El Capitolio Nacional de Colombia abrió este martes sus puertas para recibir a quienes quisieron despedir al senador y precandidato presidencial opositor Miguel Uribe Turbay, quien murió el lunes, dos meses después de sufrir graves heridas en un atentado.
Únete a nuestro canal de WhatsApp
Desde temprano, decenas de personas hicieron fila en la Plaza de Bolívar para acceder al Salón Elíptico del Capitolio donde reposa para la velación y homenajes el féretro del político de 39 años, una de las figuras del partido de derechas Centro Democrático.
La fila, que crece con el paso de las horas, permite el acceso en grupos de quince personas luego de atravesar los controles de seguridad para llegar al recinto donde está el cajón, cubierto con la bandera de Colombia y custodiado por soldados del Batallón Guardia Presidencial.
Algunos de los asistentes llevan flores blancas, otros se santiguan al pasar frente al ataúd. Muchos guardan silencio, mientras que otros murmuran oraciones o recuerdan la imagen del joven político, abogado de la Universidad de los Andes con estudios en Harvard, que en 2022 se convirtió en el senador más votado del Centro Democrático.

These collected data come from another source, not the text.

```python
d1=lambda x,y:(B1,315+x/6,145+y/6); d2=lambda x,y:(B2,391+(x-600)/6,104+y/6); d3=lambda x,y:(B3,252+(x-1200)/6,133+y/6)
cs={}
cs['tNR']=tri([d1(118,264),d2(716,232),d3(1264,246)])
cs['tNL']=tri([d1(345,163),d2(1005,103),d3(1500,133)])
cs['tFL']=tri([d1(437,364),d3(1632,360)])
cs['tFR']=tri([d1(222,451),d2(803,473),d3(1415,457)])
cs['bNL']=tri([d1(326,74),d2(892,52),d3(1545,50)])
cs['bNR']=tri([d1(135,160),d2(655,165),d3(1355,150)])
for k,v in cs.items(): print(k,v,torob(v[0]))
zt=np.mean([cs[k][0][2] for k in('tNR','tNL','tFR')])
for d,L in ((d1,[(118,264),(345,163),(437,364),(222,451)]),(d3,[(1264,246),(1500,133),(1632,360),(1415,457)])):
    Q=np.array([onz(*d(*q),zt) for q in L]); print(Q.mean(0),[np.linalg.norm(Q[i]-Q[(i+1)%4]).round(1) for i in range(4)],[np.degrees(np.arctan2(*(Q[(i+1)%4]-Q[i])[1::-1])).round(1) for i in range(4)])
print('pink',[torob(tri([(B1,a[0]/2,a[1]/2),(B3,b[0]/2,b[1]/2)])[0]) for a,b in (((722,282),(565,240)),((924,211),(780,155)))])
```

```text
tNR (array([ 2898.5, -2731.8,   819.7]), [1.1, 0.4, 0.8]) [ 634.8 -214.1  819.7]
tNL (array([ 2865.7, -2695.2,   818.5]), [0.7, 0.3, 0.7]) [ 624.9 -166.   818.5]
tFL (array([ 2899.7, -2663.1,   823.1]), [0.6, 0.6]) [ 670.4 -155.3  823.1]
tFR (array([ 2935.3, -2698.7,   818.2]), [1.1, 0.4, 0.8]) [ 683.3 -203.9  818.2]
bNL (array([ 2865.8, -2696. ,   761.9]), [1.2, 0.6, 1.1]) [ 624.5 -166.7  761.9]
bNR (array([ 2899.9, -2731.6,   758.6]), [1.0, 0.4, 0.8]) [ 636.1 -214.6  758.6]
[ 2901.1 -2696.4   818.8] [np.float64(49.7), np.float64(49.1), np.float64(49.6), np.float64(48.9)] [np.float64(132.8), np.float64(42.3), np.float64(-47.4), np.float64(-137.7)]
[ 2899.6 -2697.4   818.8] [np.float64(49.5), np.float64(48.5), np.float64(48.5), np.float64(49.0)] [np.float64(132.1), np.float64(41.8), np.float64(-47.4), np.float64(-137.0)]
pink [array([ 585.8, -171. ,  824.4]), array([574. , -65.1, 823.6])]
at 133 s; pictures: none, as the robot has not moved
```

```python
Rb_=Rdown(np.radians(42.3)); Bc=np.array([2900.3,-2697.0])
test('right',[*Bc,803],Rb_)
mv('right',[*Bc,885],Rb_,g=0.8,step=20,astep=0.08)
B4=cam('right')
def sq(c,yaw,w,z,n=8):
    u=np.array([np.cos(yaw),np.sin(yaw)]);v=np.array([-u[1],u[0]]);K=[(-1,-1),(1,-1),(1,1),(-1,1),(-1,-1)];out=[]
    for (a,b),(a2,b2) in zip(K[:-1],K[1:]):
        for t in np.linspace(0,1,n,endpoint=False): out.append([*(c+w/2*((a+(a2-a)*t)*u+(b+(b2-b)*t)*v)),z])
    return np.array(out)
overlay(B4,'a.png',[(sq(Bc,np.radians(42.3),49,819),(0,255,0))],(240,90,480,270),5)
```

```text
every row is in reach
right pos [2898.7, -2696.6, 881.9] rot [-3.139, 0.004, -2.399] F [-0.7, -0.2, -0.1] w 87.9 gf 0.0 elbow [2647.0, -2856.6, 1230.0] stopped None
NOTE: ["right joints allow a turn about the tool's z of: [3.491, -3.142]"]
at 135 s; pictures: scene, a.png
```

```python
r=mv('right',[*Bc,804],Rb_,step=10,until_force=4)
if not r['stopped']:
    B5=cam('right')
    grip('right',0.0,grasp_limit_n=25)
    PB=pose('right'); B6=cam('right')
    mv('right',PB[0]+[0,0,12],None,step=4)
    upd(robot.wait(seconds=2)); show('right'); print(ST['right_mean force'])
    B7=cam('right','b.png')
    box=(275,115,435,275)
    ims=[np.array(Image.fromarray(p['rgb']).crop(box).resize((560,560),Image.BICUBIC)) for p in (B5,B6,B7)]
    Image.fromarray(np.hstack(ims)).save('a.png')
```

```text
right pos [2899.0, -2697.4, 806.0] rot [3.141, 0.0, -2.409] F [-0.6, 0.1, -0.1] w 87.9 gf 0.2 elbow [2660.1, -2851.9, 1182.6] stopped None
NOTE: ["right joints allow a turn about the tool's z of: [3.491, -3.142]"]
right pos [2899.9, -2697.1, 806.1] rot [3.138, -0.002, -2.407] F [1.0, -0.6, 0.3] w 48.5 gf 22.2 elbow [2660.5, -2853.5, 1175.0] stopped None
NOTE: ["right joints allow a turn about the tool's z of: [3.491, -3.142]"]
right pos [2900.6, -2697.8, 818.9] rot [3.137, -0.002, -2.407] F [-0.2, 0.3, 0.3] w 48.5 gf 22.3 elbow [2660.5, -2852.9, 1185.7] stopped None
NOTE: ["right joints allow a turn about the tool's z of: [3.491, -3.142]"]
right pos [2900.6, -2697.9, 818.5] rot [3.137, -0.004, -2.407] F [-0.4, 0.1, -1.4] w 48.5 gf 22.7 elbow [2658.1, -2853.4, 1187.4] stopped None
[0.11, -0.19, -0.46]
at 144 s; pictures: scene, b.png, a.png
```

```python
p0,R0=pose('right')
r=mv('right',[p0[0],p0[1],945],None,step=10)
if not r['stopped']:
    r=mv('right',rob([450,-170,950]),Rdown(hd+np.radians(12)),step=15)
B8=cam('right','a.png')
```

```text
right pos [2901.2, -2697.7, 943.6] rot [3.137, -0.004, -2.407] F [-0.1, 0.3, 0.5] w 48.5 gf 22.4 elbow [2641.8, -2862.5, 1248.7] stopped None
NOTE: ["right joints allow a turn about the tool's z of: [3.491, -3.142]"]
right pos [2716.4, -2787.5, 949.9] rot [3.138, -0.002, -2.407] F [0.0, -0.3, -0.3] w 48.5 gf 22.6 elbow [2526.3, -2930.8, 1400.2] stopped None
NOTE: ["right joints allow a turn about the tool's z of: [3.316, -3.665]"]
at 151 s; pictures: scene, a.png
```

Lea también: Magnicidio de Miguel Uribe Turbay: Estas fueron las reacciones en el Valle del Cauca
En la plaza, mientras la fila avanza. Los asistentes comentan la conmoción que ha causado el asesinato y la esperanza de que "este crimen no quede impune".
Una ciudadana que aguardaba su turno para entrar afirmó:
"Vine porque era un hombre joven que quería trabajar por Colombia" -Rosa Méndez
La apertura al público llega un día después de una ceremonia privada en la que familiares, dirigentes políticos y diplomáticos rindieron homenaje a Uribe Turbay. Entre ellos, los expresidentes Juan Manuel Santos y César Gaviria, el alcalde de Bogotá, Carlos Fernando Galán, y representantes de varios partidos.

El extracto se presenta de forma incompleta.